Fui conciliando essa vida pós reality, usando o papel da médica como comunicadora pra orientar as pessoas que estavam precisando, combater fake news. E aí veio a crise do oxigênio. Me coloquei no lugar daqueles profissionais que tiveram que fazer toda aquela força-tarefa pra poder salvar a vida das pessoas. Comecei a me envolver com a compra de cilindros de oxigênio junto com um monte de celebridades. Tem muita gente que ajudou e a gente nem ficou sabendo, foi muito bonito.

Fiquei dez dias lá, foi muito pouco diante do que todos os profissionais que estão aí há quase dois anos trabalhando [na linha de frente da pandemia]. Mas foi uma experiência de vida. Naquele momento, Manaus deveria ter servido de exemplo para o que viria depois, que foi o pico que a gente teve entre março e abril.

Na edição do BBB de que participou, o feminismo foi um tema central de debate; na deste ano, foi a questão racial. Acha que questões sociais vão continuar presentes no programa?

Acho que sim. Antigamente, ex-BBB sofria tanto preconceito. As pessoas enxergavam o BBB como uma futilidade, diziam "ai que vergonha, você participou do BBB". De repente, resolveram valorizar assuntos relevantes que são abordados lá dentro. E que provavelmente sempre foram, mas antes as pessoas não paravam pra ouvir.

Tem que levar cada vez mais esse tipo de pauta lá pra dentro porque aquilo é um experimento social. Eles pegam perfis que a gente tem na sociedade: sempre vai ter o machista, a gente vive numa sociedade machista; infelizmente sempre vai ter o racista ou aquele que não tem posturas antirracistas. Aquilo gera uma reflexão nas pessoas, e que continue sendo assim. Eu tenho o maior orgulho de ser ex-BBB, ainda mais de uma edição que levou tantas pautas para serem discutidas aqui fora.

Iude Richele/Divulgação Iude Richele/Divulgação

Sua visão sobre a questão racial mudou a partir do programa?

A visão continuou a mesma. Eu sempre fui militante, mas no dia a dia. Quando você vai para um reality show e sai com milhões de seguidores, com um alcance maior, você começa a falar sobre isso. Então não é que minha visão mudou, é que agora eu falo e tem mais gente para me ouvir. A gente tem que usar mesmo esse alcance pra bater de frente com as coisas que estão erradas e tem muita coisa, o caminho é muito longo.

Quais momentos da sua vida ajudaram a moldar a sua consciência racial?

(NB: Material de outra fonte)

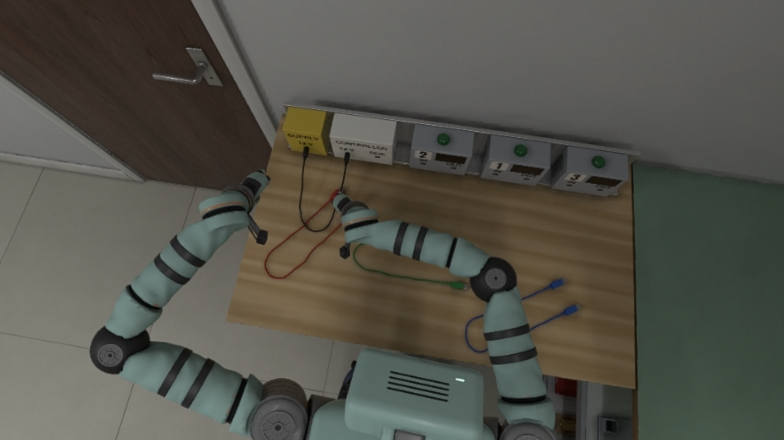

Fui enquadrada pela polícia aos 15 anos de idade. Naquele momento, foi super doloroso e eu fiquei sem entender. Depois de um tempo comecei a me questionar: será que as minhas amigas brancas que fazem balé comigo, que estudam medicina comigo, teriam sido enquadradas se estivessem naquele mesmo local, naquela mesma hora, fazendo a mesma coisa que eu estava fazendo, que era comprar pedrinhas para colocar na minha fantasia de balé?

Depois você entende que aquilo foi, sim, uma situação racista, que você vive numa sociedade racista e tem que bater de frente de alguma forma. Relato essa situação e outras tantas no livro.

Quero que meu livro chegue nas mãos das pessoas que estão e sempre estiveram num lugar privilegiado. Esse livro serve também para essas pessoas, como uma luta antirracista, antimachista e contra a desigualdade.